What Going To A Wedding Solo Taught Me About Myself

It feels like everyone is getting married, so I celebrate my dear friends’ wedding sans plus one.

It feels like everyone is getting married, so I celebrate my dear friends’ wedding sans plus one.

I am sitting alone at a lovely wedding reception table, adorned with half empty wine and champagne glasses. I take a deep breath, cross my legs, and take a sip of wine as I watch the dance floor of happy couples move together to the music.

Determined to deter my thoughts from self judgment about being solo at said wedding, I lean forward, resting my elbow on my knee and remind myself why I am without a plus one.

My recent breakup was for the best. I spent a lot of time in that relationship convincing myself I was happy. I spent a lot of time waiting around for Her. For Her to show up. For Her to call. For Her to come home. For Her to talk to me. For Her to own up to anything after a conflict, as she seemed incapable of taking responsibility for anything.

I remember the duality of my heart the weekend of my birthday, the same weekend we moved in together, as we sat in separate rooms, not speaking.

There might as well have been a continent between us. That night, curled up in bed alone, I thought, do I still have a girlfriend? And if so, where the hell is she?

At the table, I uncross my legs, lean back into my chair, letting my black dress loosen around my hips.  I sip my wine and watch the bride and bride kiss. It occurs to me that once you start trying to convince people you are happy, you’re not happy.

Watching my newlywed friends, one thing is clear: they ARE happy. And I want to be again one day. As I go about the weekend wedding festivities, including the 4 hour drive back home, I make a mental list for myself in dating to help me never again be in the position of trying to convince myself or others that I am happy.

1. I decided what love isn’t.

Looking back on that relationship, I realized that somehow over time respect and care were replaced with criticism and contempt. Knowing this isn’t love, I make a mental list of other things that love isn’t.

– love doesn’t cause you to lose things (sense of self, friends, health, sleep)

– love doesn’t push you away and pull you back in

– love doesn’t make you wait, worry, and wonder what is going on

– love doesn’t punish, stonewall, or emotionally shut down

2. I decided what love is to me.

In my most healthy relationships, I felt a sense of deep knowing that I was cared for, that we were a team, and that we had each others’ backs. I made a list of other pieces of what love means to me.

– love is connected

– love is when her actions match her words

– love supports me in being myself

– love is feeling seen, valued, and heard

3. I decided what red flags I ignored.

One of the habits I had over and over in dating was seeing women for who I wanted them to be rather than who they really were. To remove my rose colored glasses, I make a list of typical red flags I glossed over in past relationships.
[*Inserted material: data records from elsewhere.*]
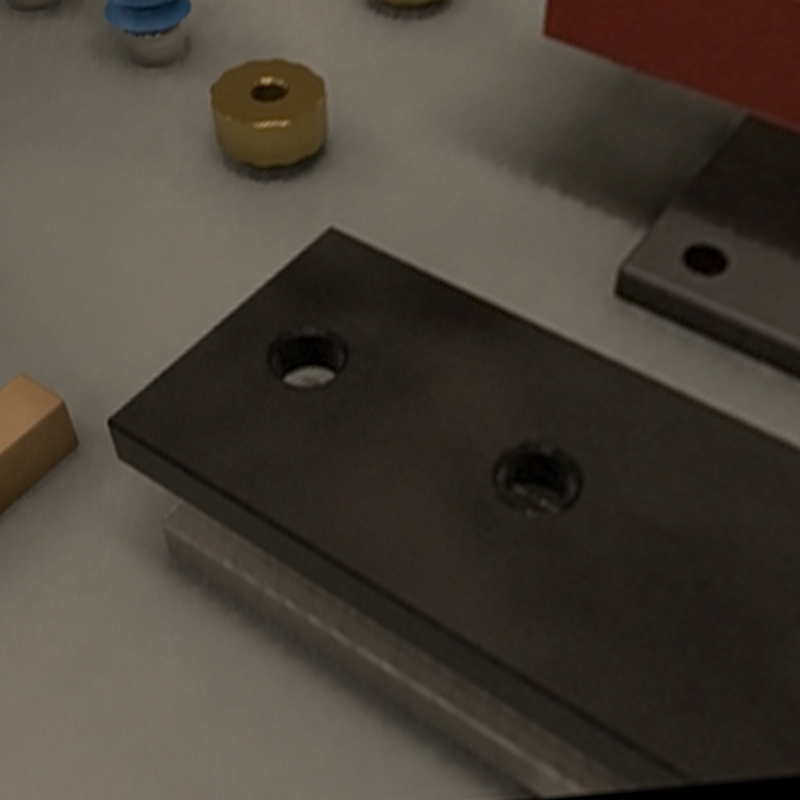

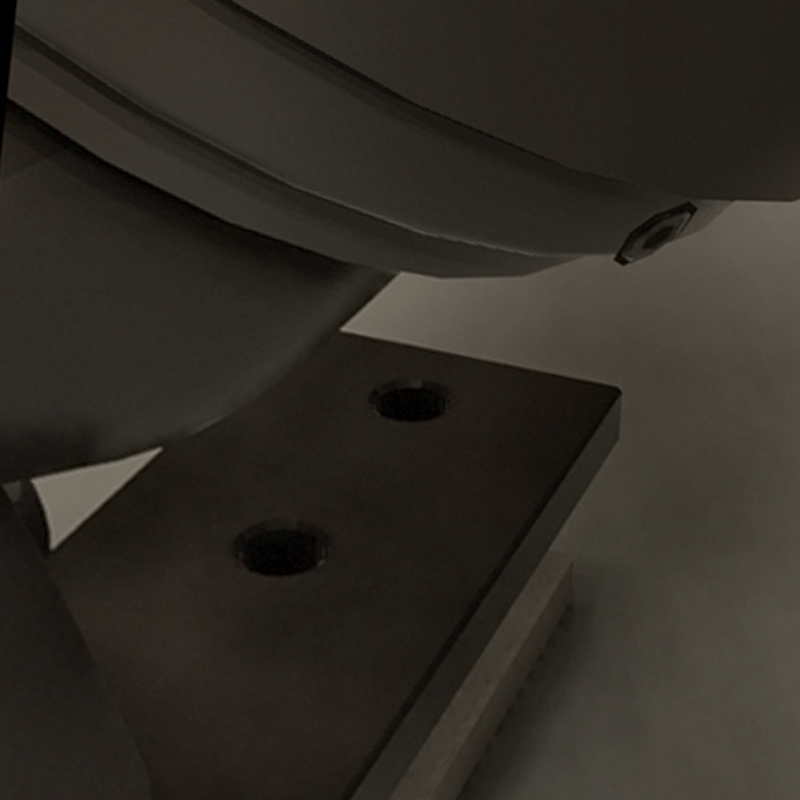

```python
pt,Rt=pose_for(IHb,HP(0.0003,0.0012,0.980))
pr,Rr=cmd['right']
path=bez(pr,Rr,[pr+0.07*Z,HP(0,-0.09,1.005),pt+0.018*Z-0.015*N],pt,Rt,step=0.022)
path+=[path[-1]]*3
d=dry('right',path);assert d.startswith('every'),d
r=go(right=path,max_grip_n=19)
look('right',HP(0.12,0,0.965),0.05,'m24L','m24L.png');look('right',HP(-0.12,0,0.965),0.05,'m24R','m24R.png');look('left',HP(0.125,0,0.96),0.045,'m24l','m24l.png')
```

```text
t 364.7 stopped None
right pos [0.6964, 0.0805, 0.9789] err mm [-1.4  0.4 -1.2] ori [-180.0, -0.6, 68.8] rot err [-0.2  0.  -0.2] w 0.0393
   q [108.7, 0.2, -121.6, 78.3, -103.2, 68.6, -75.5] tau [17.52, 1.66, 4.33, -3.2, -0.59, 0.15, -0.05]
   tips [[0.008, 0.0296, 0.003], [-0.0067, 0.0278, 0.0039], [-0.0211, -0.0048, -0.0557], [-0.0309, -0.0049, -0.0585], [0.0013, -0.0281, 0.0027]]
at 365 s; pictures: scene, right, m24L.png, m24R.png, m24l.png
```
– her reactions don’t match the situation (anger)

– she blames her exes for all their issues

– she will not say she’s sorry or take ownership

– she’s generally judgmental or critical

Weeks later, as I visit the new brides in their home, we sip on cocktails and the conversation turns to dating. “So? Have you met anyone?” my dear friend asks. I take a sip of wine, smile and answer, “Yes, I believe I have. I think I finally met me.” And we toast.